Il y a déjà cette académie qui sera mise en place prochainement. Après, cela veut dire que comme on a mis tous les moyens et la volonté politique pour la langue arabe, il n’y a désormais plus de raison pour que la langue amazighe ne jouisse pas de l’attention qu’on lui doit dans son pays natal et je dirais même ancestral. Le temps est désormais à l’accompagnement de cette langue car nous connaissons tous les lourdeurs bureaucratiques et les lourdeurs décisionnelles dans notre pays. Il faut mobiliser les moyens nécessaires et les dispositions institutionnelles pour permettre l’épanouissement de cette langue et son unification. Il y a beaucoup de travail qui doit suivre à l’avenir, mais je pense que l’essentiel est qu’aujourd’hui on soit parvenu à la levée de cet écueil politique.
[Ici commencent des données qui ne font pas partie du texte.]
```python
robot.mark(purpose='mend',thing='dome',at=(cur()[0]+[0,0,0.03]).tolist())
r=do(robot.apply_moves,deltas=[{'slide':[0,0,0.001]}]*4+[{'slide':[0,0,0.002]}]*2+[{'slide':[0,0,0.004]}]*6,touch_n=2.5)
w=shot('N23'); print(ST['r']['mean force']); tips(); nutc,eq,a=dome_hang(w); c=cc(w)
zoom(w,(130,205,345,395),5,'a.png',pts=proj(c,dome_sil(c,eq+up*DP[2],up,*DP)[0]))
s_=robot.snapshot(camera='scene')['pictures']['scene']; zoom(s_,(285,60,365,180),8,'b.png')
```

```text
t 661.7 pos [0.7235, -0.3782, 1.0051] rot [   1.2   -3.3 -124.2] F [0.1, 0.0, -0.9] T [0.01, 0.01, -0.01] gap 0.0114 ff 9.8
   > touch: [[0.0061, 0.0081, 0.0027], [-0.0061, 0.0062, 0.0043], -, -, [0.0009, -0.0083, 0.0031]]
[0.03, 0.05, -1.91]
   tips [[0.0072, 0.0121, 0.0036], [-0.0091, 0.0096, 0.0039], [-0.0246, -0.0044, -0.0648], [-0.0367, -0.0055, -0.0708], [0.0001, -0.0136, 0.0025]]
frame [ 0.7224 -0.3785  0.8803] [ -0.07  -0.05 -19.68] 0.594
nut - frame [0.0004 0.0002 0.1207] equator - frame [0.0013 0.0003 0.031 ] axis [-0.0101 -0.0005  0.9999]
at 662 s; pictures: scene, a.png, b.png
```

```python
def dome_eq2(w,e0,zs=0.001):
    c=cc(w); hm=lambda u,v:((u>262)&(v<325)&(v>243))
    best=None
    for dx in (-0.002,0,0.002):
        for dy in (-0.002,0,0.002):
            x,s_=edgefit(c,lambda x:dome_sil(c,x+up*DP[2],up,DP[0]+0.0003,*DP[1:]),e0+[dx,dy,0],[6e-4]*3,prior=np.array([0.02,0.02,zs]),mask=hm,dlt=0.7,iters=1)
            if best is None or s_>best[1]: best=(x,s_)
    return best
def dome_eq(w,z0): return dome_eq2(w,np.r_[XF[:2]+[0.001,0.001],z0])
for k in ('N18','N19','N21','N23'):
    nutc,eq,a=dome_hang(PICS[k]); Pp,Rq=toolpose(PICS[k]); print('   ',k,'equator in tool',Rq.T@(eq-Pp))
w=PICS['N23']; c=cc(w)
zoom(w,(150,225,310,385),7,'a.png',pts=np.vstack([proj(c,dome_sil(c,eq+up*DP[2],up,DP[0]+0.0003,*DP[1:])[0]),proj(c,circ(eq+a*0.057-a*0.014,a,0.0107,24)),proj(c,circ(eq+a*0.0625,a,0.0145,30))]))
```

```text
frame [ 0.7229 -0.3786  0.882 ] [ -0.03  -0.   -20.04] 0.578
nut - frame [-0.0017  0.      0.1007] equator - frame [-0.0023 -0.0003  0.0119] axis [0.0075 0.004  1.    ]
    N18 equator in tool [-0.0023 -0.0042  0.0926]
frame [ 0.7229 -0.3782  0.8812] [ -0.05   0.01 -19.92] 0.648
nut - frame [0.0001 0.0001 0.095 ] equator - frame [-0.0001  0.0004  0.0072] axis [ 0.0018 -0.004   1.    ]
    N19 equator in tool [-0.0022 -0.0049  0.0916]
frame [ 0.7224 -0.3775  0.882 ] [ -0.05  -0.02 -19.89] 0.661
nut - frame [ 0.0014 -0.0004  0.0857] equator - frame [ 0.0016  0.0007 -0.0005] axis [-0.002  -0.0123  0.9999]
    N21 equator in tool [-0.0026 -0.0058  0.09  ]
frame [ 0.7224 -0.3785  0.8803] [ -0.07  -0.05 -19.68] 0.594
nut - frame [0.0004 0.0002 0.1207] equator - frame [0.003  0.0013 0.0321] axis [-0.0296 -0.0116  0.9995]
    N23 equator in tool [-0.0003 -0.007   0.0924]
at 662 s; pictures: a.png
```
Des appréhensions peut-être toutefois sur le futur ? Vous ne redoutez pas que cette officialité ne se limite à une décision d’effet d’annonce quand on voit l’acheminement de la langue après plusieurs années de sa consécration langue nationale?

Soyons tout d’abord contents, au moins un jour, et savourons comme il se doit cette victoire. Mais sinon c’est sûr que le combat continue, et nous ne devrions pas dormir sur nos lauriers. Nous suivrons les avancées d’un regard attentif. On voit ce qui se passe au Maroc où elle est également officielle et ce n’est pas pour autant qu’elle a fait des percées. C’est pour cela que je dirai que c’est avant tout à nous, qui avons Tamazight dans le cœur, de continuer à le porter. Avec ce grand acquis d’aujourd’hui qui fait qu’on ne pourra plus jamais nous dire, dans une administration, une école ou un tribunal, que cette langue n’a pas le droit de cité. Désormais, à nous de l’imposer partout.

Juste un détail M. Khelil, vous parlez comme si Tamazight est déjà langue officielle, or, on n’est que face à un avant projet…

Je suis d’accord mais elle ne peut que l’être après l’adoption de cette nouvelle constitution. Ce sera une formalité on connaît le fonctionnement du système.

Entretien réalisé par Djaffar Chilab.